Either GT85 from a bike shop, or WD40 will do for start. You’ll only want 3 in 1 for the chain. Technically, a really lightweight oil, which you can find by searching for sewing machine oil, would work on all other components including fork bushes and cables.

Quote:
Will I need to do anything with the brake or gear cables?

Using the straw nozzle on the spray lube, squirt down the cable sheath while operating the gears/brakes. Repeat until moving freely. You may need to replace them, but it’s not a difficult job.
Thanking you.

I am going to try and fix at the weekend.
Also, there should be gaiters on the ends of the cable sheaths, which you can pride out to get the lube in. There will be several places on the bike where the cable is exposed in its run, particularly on the rear derailleur — lube all exposed cable and try and get into the sheath/housing.
I have a bike query - I bought a new Brompton about 7 months ago. It probably does about 16-20 miles per week, the rest of the time it lives in the shed.
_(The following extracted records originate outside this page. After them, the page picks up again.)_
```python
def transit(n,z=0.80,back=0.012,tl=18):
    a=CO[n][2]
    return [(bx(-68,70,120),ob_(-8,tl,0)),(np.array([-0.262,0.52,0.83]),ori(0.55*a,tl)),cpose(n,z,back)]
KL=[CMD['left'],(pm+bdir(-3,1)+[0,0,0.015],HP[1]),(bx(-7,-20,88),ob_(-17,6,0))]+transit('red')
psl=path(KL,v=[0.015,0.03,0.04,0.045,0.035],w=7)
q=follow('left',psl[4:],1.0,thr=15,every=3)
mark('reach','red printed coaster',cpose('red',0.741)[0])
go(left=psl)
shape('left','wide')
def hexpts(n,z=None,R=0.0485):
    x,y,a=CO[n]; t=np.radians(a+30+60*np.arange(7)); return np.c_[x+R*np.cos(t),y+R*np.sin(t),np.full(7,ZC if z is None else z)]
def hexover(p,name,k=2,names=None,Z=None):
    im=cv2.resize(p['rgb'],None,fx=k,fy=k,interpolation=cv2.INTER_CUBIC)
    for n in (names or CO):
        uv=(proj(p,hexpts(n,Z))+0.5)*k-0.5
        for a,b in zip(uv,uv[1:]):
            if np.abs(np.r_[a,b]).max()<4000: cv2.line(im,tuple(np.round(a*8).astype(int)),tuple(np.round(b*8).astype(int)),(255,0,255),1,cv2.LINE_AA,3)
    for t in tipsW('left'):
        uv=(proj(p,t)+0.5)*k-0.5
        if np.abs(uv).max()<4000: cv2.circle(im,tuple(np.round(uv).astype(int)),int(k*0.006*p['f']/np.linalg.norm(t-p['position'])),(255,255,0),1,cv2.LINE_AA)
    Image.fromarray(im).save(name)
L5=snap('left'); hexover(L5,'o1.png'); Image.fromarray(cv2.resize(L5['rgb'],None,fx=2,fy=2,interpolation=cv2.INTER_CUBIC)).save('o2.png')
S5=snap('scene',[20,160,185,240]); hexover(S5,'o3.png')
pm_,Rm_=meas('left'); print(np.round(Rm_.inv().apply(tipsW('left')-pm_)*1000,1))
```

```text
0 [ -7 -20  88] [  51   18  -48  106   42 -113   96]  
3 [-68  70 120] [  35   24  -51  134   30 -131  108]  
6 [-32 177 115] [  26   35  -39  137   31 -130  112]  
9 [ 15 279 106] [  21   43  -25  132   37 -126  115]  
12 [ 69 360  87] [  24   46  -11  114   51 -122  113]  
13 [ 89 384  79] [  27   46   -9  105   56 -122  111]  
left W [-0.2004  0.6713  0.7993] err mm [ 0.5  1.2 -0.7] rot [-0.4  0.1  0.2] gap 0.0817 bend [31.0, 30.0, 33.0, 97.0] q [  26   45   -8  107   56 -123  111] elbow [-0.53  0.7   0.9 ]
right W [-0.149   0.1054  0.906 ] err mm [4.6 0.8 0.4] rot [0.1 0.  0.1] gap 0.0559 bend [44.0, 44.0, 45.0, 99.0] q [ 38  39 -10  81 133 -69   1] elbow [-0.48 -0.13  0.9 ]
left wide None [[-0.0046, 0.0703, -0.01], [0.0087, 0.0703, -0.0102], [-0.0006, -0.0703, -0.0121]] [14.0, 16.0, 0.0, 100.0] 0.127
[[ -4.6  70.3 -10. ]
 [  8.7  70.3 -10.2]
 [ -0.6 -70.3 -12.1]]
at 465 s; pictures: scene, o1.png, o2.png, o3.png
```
It's already getting pretty rusty - the chain, some of the nuts and fittings.

It's never got terribly dirty but I gave it a wash a few months ago with warm water and washing up liquid.

Should a bike get that rusty that quickly? It doesn't feel like it should.
Findus Fop wrote:
I have a bike query - I bought a new Brompton about 7 months ago. It probably does about 16-20 miles per week, the rest of the time it lives in the shed.
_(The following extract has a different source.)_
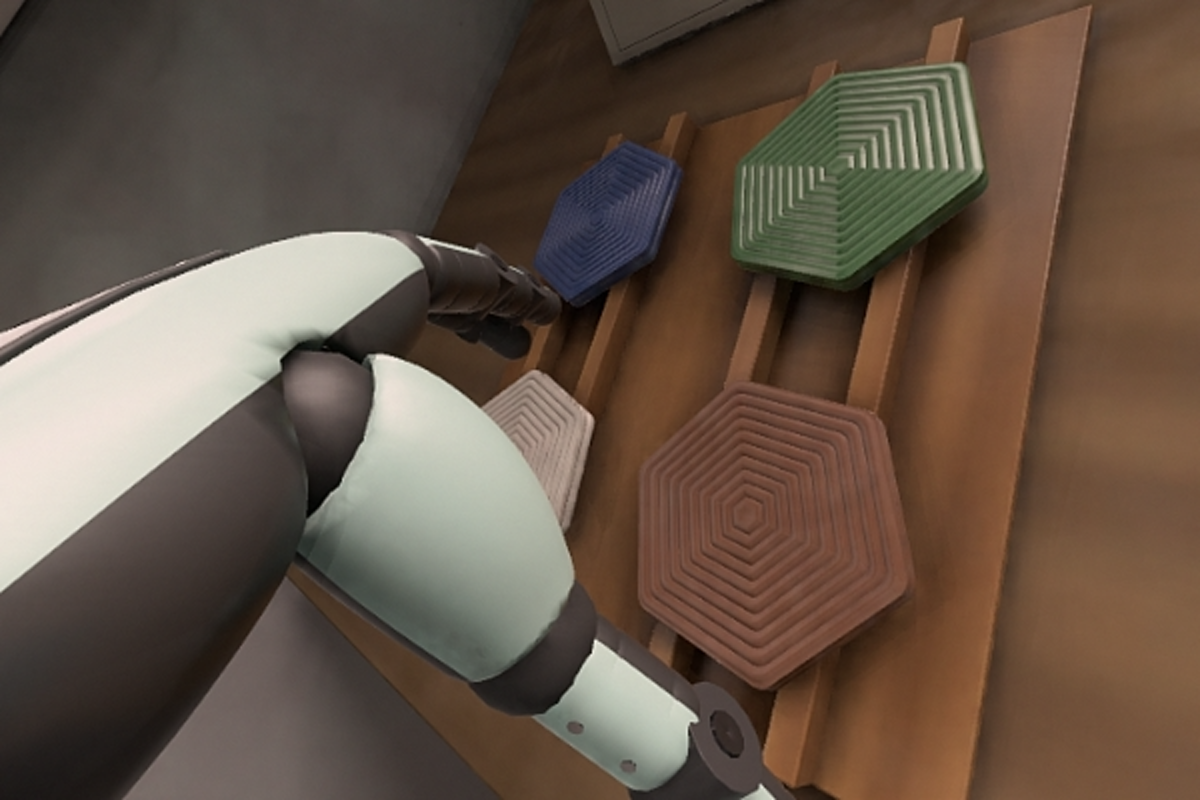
It's already getting pretty rusty - the chain, some of the nuts and fittings.

It's never got terribly dirty but I gave it a wash a few months ago with warm water and washing up liquid.

Should a bike get that rusty that quickly? It doesn't feel like it should.

Most of the screws, nuts and bolts will be steel, along with the chain. They shouldn’t be going rusty this soon, which means they’re penny pinching on those bits — it’s not uncommon on bikes <£1500. Bit of wire wool and some lithium grease will sort them out and some lube for the chain. Every time you wash it, hose it down with WD40. The “WD” stands for water dispersal.